While there has been much progress made over the past decades in treating arthritis, a significant number of patients (approximately 40%) do not respond to specific drug therapies, and 5-20% of people with the disease are resistant to all current forms of medication.

The researchers carried out a biopsy-based clinical trial, involving 164 arthritis patients, in which their responses to either rituximab or tocilizumab – two drugs commonly used to treat RA – were tested. The results of the original trial published in The Lancet in 2021 demonstrated that in those patients with a low synovial B-cell molecular signature only 12% responded to a medication that targets B cells (rituximab), whereas 50% responded to an alternative medication (tocilizumab). When patients had high levels of this genetic signature, the two drugs were similarly effective.

As part of the first-of-its-kind study, funded by the Efficacy and Mechanism Evaluation (EME) Programme, an MRC and NIHR partnership, the Queen Mary team also looked at the cases where patients did not respond to treatment via any of the drugs and found that there were 1,277 genes that were unique to them specifically.

Building on this, the researchers applied a data analyses technique called machine learning models to develop computer algorithms which could predict drug response in individual patients. The machine learning algorithms, which included gene profiling from biopsies, performed considerably better at predicting which treatment would work best compared to a model which used only tissue pathology or clinical factors.

The study strongly supports the case for performing gene profiling of biopsies from arthritic joints before prescribing expensive so-called biologic targeted therapies. This could save the NHS and society considerable time and money and help avoid potential unwanted side-effects, joint damage, and worse outcomes which are common amongst patients. As well as influencing treatment prescription, such testing could also shed light on which people may not respond to any of the current drugs on the market, emphasising the need for developing alternative medications.

Professor Costantino Pitzalis, Versus Arthritis Professor of Rheumatology at Queen Mary University of London, said: “Incorporating molecular information prior to prescribing arthritis treatments to patients could forever change the way we treat the condition.
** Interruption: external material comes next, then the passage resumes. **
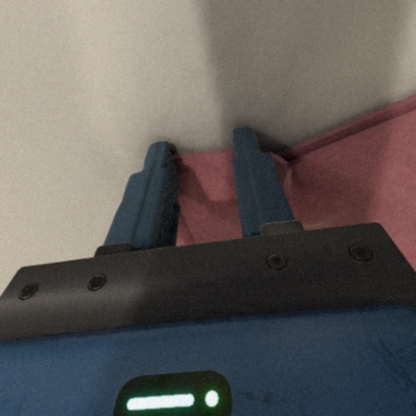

Patients would benefit from a personalised approach that has a far greater chance of success, rather than the trial-and-error drug prescription that is currently the norm.

“These results are incredibly exciting in demonstrating the potential at our fingertips, however, the field is still in its infancy and additional confirmatory studies will be required to fully realise the promise of precision medicine in RA.

“The results are also important in finding solutions for those people who unfortunately don’t have a treatment that helps them presently. Knowing which specific molecular profiles impact this, and which pathways continue to drive disease activity in these patients, can help in developing new drugs to bring better results and much-needed relief from pain and suffering.”

The incorporation of these signatures in future diagnostic tests will be a necessary step to translate these findings into routine clinical care.